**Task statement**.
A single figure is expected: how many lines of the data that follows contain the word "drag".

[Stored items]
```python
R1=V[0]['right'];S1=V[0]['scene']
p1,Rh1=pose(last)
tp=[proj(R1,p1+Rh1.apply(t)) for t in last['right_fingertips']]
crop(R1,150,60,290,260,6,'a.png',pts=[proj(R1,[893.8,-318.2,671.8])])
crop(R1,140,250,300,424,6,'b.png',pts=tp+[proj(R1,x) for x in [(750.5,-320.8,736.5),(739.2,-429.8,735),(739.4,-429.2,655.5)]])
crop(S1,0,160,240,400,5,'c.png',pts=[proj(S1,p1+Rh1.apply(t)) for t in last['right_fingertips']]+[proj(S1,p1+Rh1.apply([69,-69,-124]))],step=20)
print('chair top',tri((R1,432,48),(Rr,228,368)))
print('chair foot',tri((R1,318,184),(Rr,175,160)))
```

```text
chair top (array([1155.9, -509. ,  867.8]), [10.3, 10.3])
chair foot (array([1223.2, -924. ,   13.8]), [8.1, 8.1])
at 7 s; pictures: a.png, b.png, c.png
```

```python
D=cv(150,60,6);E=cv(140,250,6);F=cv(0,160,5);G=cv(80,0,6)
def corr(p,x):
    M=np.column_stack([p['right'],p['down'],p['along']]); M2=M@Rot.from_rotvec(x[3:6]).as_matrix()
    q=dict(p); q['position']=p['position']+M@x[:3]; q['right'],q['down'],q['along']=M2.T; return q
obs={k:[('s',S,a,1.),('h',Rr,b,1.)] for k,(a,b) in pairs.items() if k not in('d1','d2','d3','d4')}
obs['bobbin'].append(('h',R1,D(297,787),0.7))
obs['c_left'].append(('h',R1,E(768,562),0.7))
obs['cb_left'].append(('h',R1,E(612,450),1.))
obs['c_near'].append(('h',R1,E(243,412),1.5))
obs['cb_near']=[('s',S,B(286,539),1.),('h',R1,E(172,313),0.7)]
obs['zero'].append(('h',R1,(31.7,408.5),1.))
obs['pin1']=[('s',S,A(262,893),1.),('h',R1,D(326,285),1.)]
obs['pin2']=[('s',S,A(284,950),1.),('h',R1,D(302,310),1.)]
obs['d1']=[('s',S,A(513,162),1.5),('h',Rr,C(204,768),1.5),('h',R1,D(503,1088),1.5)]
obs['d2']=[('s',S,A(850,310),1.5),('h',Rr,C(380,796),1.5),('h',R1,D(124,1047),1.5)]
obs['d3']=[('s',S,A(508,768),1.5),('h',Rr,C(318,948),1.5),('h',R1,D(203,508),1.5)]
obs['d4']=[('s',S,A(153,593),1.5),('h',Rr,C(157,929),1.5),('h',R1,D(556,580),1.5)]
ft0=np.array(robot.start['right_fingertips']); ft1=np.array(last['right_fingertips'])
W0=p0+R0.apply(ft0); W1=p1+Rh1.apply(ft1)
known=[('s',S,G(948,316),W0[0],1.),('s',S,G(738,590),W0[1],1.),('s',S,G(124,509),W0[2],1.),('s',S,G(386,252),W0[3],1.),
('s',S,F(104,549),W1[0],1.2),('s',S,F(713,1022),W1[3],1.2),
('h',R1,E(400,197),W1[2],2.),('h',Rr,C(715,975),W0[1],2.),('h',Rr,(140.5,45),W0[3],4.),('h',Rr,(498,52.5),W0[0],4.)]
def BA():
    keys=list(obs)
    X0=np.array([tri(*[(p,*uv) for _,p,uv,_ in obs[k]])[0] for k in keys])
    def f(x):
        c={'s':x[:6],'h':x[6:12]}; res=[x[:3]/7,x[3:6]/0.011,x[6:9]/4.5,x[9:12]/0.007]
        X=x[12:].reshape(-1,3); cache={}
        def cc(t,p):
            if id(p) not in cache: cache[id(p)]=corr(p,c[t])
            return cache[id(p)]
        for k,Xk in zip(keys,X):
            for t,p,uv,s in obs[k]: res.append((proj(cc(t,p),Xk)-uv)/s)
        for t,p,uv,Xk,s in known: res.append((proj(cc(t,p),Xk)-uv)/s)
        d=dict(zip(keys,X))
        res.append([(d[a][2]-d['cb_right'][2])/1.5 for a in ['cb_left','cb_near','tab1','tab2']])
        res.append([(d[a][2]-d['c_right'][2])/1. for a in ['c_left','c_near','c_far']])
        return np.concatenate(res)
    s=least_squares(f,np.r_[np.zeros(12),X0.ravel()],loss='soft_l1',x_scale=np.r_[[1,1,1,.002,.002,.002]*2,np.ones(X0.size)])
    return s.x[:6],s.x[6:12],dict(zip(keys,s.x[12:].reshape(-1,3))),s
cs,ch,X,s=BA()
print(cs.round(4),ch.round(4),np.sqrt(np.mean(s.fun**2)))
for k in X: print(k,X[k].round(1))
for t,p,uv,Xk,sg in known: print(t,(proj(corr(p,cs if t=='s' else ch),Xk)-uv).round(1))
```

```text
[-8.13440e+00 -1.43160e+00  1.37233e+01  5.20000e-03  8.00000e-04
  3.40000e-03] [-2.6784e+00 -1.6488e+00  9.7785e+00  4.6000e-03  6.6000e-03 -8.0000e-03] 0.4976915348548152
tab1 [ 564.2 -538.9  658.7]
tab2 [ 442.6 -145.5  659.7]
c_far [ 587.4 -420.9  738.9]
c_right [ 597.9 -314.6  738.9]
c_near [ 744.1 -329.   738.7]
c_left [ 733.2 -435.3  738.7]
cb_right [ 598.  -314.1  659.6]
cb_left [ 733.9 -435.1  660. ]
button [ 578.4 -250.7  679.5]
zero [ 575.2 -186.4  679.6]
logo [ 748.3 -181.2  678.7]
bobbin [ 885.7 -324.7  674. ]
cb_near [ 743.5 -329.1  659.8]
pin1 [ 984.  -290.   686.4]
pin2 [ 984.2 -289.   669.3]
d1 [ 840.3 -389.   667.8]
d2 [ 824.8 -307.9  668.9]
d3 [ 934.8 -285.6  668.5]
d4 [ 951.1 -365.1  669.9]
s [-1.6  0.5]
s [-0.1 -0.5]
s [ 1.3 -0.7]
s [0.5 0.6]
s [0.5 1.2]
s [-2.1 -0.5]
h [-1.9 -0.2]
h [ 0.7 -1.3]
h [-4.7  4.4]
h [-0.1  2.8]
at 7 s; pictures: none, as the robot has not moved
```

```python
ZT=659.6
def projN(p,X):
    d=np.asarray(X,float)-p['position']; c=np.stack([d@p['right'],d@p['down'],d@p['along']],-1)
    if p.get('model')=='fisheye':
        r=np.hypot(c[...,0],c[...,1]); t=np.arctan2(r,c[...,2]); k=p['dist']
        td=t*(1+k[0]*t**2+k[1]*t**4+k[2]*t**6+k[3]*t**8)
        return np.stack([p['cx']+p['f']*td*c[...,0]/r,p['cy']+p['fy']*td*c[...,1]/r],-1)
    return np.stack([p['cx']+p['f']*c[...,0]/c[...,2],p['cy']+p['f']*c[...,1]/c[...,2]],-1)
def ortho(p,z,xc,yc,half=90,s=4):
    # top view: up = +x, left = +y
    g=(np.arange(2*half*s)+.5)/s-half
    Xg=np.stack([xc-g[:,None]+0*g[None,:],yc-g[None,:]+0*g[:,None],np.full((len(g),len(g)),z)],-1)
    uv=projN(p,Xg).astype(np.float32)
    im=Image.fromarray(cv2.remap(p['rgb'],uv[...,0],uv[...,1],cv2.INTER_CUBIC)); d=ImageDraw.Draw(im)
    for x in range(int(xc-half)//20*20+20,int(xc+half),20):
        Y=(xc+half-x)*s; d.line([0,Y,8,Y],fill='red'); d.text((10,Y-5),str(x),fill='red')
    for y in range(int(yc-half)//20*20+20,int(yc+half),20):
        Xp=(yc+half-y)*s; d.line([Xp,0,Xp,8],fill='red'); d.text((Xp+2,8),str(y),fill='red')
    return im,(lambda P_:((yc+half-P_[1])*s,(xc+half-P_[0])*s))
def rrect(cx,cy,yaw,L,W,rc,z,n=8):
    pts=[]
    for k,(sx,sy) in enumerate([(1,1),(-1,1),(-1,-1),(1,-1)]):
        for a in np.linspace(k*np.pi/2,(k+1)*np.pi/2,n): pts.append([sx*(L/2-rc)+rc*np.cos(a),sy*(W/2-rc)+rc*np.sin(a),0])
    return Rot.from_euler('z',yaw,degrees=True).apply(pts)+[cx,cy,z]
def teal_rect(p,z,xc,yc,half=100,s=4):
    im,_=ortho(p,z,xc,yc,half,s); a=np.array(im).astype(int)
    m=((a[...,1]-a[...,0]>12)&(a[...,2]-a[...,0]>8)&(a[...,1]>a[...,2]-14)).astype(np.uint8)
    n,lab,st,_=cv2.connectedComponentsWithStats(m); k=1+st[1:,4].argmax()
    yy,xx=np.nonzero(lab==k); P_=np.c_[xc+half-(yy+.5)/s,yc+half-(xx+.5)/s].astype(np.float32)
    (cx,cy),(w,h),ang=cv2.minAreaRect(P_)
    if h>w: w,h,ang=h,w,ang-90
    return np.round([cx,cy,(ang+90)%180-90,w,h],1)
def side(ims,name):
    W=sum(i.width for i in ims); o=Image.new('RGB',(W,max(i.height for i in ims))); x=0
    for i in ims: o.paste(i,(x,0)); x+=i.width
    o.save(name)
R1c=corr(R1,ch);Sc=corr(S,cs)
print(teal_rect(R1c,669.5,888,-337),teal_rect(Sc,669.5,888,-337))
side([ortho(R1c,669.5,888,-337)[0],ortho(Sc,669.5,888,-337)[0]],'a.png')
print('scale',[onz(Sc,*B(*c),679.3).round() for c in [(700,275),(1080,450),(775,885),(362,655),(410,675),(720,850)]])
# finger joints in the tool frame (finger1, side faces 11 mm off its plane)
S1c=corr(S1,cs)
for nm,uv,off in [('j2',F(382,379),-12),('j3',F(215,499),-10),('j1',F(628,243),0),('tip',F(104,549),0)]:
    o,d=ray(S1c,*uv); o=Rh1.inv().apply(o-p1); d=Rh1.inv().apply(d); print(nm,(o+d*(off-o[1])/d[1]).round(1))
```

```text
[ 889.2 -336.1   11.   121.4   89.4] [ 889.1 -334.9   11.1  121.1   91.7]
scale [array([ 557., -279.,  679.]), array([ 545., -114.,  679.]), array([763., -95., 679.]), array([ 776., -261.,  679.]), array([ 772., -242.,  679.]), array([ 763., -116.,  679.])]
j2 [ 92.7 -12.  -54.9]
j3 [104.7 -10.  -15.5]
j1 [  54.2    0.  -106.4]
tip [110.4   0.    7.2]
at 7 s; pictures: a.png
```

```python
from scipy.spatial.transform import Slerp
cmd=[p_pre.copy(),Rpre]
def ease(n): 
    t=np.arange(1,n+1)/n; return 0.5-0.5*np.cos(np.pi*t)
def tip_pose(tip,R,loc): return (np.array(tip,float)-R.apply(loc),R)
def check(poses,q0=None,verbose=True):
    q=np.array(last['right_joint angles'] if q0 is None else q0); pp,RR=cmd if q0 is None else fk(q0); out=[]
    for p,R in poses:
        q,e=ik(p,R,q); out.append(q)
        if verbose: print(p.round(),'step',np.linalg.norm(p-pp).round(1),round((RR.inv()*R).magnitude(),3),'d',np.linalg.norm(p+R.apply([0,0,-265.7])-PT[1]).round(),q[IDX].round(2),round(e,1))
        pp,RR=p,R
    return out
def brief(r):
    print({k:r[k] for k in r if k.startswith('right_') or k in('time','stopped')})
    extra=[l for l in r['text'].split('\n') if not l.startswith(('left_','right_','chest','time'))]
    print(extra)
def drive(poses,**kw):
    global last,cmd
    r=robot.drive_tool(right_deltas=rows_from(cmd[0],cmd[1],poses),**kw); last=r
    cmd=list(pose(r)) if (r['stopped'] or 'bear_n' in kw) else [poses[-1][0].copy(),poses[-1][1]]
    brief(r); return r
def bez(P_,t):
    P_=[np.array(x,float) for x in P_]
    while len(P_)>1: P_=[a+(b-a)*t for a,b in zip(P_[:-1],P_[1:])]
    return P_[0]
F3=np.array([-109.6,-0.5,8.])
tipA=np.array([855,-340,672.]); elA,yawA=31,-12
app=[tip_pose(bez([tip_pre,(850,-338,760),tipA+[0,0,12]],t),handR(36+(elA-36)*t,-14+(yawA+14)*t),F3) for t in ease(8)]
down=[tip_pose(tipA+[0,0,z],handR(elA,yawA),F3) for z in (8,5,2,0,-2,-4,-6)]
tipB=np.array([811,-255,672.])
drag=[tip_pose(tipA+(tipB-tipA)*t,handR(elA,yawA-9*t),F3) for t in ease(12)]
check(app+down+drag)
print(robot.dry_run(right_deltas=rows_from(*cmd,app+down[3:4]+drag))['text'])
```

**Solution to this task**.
3